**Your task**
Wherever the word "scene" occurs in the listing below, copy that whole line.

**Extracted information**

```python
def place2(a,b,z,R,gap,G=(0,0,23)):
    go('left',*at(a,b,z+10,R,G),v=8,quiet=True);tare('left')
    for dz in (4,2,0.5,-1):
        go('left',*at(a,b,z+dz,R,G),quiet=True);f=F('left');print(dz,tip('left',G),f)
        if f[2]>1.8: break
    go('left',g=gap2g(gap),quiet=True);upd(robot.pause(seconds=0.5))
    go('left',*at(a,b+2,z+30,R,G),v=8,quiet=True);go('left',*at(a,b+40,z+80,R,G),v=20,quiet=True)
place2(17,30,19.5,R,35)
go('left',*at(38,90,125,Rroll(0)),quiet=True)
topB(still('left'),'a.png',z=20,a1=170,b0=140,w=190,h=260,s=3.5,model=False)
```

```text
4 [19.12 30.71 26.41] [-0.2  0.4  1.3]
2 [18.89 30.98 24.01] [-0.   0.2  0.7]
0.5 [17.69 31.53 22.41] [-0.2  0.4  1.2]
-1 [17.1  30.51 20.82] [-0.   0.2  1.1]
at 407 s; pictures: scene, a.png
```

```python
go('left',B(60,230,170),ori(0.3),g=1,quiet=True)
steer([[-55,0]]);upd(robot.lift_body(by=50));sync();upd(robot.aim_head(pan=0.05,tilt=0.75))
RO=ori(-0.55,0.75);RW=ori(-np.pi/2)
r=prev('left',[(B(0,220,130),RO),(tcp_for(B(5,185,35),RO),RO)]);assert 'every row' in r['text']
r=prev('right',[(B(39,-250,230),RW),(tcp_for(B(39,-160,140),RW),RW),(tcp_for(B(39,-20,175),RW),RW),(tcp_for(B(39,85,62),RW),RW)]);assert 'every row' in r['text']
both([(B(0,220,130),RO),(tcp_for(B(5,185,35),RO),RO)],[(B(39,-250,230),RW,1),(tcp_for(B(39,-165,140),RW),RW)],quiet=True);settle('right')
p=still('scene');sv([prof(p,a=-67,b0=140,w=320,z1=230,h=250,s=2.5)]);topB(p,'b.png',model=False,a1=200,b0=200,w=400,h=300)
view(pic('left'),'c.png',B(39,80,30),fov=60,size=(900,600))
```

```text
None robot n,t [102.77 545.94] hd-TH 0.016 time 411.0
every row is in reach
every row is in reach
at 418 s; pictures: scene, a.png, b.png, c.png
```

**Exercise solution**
at 407 s; pictures: scene, a.png
p=still('scene');sv([prof(p,a=-67,b0=140,w=320,z1=230,h=250,s=2.5)]);topB(p,'b.png',model=False,a1=200,b0=200,w=400,h=300)
at 418 s; pictures: scene, a.png, b.png, c.png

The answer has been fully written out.